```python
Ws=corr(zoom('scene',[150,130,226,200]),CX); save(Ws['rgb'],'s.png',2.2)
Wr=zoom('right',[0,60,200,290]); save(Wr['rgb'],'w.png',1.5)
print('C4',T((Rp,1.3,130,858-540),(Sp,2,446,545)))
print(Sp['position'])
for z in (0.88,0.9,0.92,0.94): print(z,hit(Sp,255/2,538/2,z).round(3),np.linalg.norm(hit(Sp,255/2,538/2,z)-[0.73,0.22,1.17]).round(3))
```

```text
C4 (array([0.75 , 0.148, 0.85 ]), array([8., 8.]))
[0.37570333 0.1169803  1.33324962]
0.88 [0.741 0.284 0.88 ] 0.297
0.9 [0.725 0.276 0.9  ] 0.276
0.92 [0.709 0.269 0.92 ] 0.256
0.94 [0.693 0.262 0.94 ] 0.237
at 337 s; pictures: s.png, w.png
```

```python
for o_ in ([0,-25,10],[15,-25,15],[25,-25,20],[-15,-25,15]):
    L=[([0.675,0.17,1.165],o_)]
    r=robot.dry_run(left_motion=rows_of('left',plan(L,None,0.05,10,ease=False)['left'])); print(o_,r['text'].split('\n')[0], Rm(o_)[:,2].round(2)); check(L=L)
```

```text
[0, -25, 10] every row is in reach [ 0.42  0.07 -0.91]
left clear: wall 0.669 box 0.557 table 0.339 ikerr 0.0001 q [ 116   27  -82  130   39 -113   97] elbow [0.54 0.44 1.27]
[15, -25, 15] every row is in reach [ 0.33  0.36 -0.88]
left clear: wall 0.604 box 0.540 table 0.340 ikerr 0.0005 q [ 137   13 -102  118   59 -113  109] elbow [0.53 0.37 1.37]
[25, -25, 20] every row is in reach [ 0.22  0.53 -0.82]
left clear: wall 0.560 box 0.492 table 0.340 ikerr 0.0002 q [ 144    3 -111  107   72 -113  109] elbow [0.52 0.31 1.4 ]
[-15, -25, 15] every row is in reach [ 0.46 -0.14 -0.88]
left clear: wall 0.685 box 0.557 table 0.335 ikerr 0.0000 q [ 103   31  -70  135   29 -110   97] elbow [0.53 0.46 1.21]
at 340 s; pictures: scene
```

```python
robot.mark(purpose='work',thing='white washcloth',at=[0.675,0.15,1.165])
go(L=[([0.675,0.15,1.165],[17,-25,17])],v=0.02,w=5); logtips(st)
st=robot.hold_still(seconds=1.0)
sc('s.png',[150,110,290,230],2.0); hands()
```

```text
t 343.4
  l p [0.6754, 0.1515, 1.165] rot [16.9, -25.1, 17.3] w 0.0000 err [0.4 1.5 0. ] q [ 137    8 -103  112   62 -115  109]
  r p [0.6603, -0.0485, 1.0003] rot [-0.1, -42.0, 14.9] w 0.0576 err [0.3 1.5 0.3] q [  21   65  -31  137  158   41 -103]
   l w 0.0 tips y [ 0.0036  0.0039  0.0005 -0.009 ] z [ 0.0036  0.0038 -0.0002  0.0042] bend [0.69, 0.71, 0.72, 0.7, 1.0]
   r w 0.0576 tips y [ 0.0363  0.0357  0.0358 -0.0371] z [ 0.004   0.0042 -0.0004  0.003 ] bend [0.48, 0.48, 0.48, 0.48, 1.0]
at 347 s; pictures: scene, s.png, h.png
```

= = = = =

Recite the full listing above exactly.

```python
Ws=corr(zoom('scene',[150,130,226,200]),CX); save(Ws['rgb'],'s.png',2.2)
Wr=zoom('right',[0,60,200,290]); save(Wr['rgb'],'w.png',1.5)
print('C4',T((Rp,1.3,130,858-540),(Sp,2,446,545)))
print(Sp['position'])
for z in (0.88,0.9,0.92,0.94): print(z,hit(Sp,255/2,538/2,z).round(3),np.linalg.norm(hit(Sp,255/2,538/2,z)-[0.73,0.22,1.17]).round(3))
```

```text
C4 (array([0.75 , 0.148, 0.85 ]), array([8., 8.]))
[0.37570333 0.1169803  1.33324962]
0.88 [0.741 0.284 0.88 ] 0.297
0.9 [0.725 0.276 0.9  ] 0.276
0.92 [0.709 0.269 0.92 ] 0.256
0.94 [0.693 0.262 0.94 ] 0.237
at 337 s; pictures: s.png, w.png
```

```python
for o_ in ([0,-25,10],[15,-25,15],[25,-25,20],[-15,-25,15]):
    L=[([0.675,0.17,1.165],o_)]
    r=robot.dry_run(left_motion=rows_of('left',plan(L,None,0.05,10,ease=False)['left'])); print(o_,r['text'].split('\n')[0], Rm(o_)[:,2].round(2)); check(L=L)
```

```text
[0, -25, 10] every row is in reach [ 0.42  0.07 -0.91]
left clear: wall 0.669 box 0.557 table 0.339 ikerr 0.0001 q [ 116   27  -82  130   39 -113   97] elbow [0.54 0.44 1.27]
[15, -25, 15] every row is in reach [ 0.33  0.36 -0.88]
left clear: wall 0.604 box 0.540 table 0.340 ikerr 0.0005 q [ 137   13 -102  118   59 -113  109] elbow [0.53 0.37 1.37]
[25, -25, 20] every row is in reach [ 0.22  0.53 -0.82]
left clear: wall 0.560 box 0.492 table 0.340 ikerr 0.0002 q [ 144    3 -111  107   72 -113  109] elbow [0.52 0.31 1.4 ]
[-15, -25, 15] every row is in reach [ 0.46 -0.14 -0.88]
left clear: wall 0.685 box 0.557 table 0.335 ikerr 0.0000 q [ 103   31  -70  135   29 -110   97] elbow [0.53 0.46 1.21]
at 340 s; pictures: scene
```

```python
robot.mark(purpose='work',thing='white washcloth',at=[0.675,0.15,1.165])
go(L=[([0.675,0.15,1.165],[17,-25,17])],v=0.02,w=5); logtips(st)
st=robot.hold_still(seconds=1.0)
sc('s.png',[150,110,290,230],2.0); hands()
```

```text
t 343.4
  l p [0.6754, 0.1515, 1.165] rot [16.9, -25.1, 17.3] w 0.0000 err [0.4 1.5 0. ] q [ 137    8 -103  112   62 -115  109]
  r p [0.6603, -0.0485, 1.0003] rot [-0.1, -42.0, 14.9] w 0.0576 err [0.3 1.5 0.3] q [  21   65  -31  137  158   41 -103]
   l w 0.0 tips y [ 0.0036  0.0039  0.0005 -0.009 ] z [ 0.0036  0.0038 -0.0002  0.0042] bend [0.69, 0.71, 0.72, 0.7, 1.0]
   r w 0.0576 tips y [ 0.0363  0.0357  0.0358 -0.0371] z [ 0.004   0.0042 -0.0004  0.003 ] bend [0.48, 0.48, 0.48, 0.48, 1.0]
at 347 s; pictures: scene, s.png, h.png
```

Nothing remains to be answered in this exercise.